I think my Steele Series would be for anyone who enjoys crime mysteries with psychological undertones. My untitled Graphic Novel would be more for those who enjoy dark, super hero type of comics.

My ultimate goal is to entertain everyone with something I have written at some point in my life. A lofty goal, but I think it is possible.

I think that’s a great goal. I hope to attract more readers and that’s my main reason for hoping to publish with a large publisher one day. By having my work available in more formats and more widely distributed, I can reach more people.

What advice would you give other authors or those still trying to get published?

Listen to your heart and head. People are going to tell you so many things from “It’s not what we’re looking for” to “This is exactly what we want!” or “You can’t write yourself out of a closet.” You have to be willing to listen to your head when it comes to the marketing, the money people might want from you and the reality of how good your story really is. Then you use your heart to ensure that you protect your product. It sounds overwhelming, but the simple truth is – no one protects your best interest other than you.

Very well said. I totally agree.

What particular challenges and struggles did you face before first becoming published?

I find it so difficult to believe in myself.
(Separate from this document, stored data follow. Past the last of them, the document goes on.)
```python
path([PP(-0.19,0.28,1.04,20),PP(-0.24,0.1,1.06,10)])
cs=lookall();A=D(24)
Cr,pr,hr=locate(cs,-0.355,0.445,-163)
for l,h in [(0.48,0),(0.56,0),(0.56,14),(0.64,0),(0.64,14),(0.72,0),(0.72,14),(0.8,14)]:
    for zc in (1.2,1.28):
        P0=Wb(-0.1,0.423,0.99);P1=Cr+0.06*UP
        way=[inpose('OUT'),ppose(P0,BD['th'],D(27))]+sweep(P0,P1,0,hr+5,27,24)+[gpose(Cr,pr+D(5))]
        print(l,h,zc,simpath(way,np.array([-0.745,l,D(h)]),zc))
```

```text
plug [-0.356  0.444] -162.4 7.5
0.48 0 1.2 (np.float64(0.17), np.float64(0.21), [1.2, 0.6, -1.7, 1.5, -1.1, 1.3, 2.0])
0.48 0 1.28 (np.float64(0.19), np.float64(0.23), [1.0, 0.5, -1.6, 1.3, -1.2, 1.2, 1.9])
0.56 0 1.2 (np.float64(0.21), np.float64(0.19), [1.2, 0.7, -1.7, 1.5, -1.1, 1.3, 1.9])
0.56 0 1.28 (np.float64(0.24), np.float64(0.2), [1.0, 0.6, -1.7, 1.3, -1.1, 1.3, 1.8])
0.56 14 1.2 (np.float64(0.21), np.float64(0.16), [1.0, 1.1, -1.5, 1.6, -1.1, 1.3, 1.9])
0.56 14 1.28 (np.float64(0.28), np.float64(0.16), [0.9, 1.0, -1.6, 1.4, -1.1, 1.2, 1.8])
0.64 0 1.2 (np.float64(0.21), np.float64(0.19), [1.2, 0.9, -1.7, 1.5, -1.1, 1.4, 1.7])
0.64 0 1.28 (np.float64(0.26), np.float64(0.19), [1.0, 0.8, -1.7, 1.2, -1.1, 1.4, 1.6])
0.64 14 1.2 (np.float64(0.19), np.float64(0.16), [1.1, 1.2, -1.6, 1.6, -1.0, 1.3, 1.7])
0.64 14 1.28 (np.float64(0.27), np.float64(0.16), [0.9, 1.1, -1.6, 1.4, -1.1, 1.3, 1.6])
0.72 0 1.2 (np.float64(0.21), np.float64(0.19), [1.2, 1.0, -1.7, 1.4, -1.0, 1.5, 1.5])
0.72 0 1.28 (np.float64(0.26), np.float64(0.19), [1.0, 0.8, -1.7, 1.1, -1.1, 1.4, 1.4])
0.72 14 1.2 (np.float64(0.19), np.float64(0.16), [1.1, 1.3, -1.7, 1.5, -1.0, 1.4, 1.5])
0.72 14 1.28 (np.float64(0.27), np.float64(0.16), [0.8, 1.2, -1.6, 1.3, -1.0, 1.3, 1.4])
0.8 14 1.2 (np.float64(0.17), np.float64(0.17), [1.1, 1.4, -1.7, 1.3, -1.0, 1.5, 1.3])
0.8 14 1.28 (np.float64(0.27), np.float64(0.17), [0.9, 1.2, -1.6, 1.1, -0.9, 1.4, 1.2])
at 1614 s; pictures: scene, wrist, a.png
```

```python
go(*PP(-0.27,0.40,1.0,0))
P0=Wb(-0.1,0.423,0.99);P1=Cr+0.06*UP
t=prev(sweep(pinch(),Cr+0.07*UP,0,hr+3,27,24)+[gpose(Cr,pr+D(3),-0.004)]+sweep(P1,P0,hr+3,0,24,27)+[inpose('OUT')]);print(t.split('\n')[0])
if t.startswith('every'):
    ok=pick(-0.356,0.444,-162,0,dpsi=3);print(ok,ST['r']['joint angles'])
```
I had my first book written. I had cold emails out to agents and publishers. I was getting rejections back from some and nothing from most. I was sitting here trying to figure out why anyone would care about Detective Jasmine Steele other than me. I put it on Amazon because I thought if my Aunt Christine (a published author herself) said it was good – it had to be worth a sale or two. I still struggle with my confidence in my stories, but I feel more comfortable about putting them out there.

That’s a common issue with most authors. I still feel nervous about how the “public” will receive my work, but I realize not everyone will love it but those that do make it all worthwhile.

Have you taken any writing or publishing classes? If so, please provide information about them and if you feel they helped you further your professional skills.

I took a creative writing class at Hofstra University but other than that, no. I went on to earn my Master’s Degree in Forensic Psychology from John Jay College – so my writing was limited to various reports, psychological exams and things like that. I began acting and writing scripts for productions with my business partner in crime Michelle Tomlinson. I know it might not have been the normal way people go about writing novels – but I think it works for me.

I don’t believe there is a “normal” way for people to go about writing novels. I started with articles for my student newspaper at C.W. Post and then wrote for pet magazines. Every author has their own path to publishing. Yours sounds very interesting.

What are your hobbies and interests besides writing?

I love creating things. As I mentioned before I work with people on films and other endeavors. That helps keep my mind sharp on the work front. Truthfully, I love video games. I love the stories, the gameplay and being online with friends playing. That, gardening and minor house renovations always keep me relaxed.

Interesting. I used to be very active in the virtual world of  Second Life where I met librarians from all over the world, and I still have a pet memorial center there. I have less time to participate at this point, but I still maintain that area. I wrote about it in my very first book, Cloudy Rainbow. 

What do you like most and least about being an author? What is your toughest challenge?

The least – marketing. I know I can do it but it can be overwhelming and so tiring. I think this could also be my toughest challenge. There are only so many hours in the day and marketing can demand all of it on certain days. Sometimes I just don’t have the patience for it, but it has to be done.

What I like most… the fact that people are giving me the opportunity to share these whacky ideas in my head. People spend their hard-earned money on my books. That feels amazing to me. Especially when I’m at an event and I get to meet people and other writers in person. I really love that part.

Yes, it’s great to meet readers and other authors, and marketing is definitely something most writers dislike because of the time it takes away from their writing. When I first began talking at libraries, I was a nervous wreck, but now I actually enjoy that part of marketing, the part where I connect in-person with people as opposed to the social media marketing which is also necessary.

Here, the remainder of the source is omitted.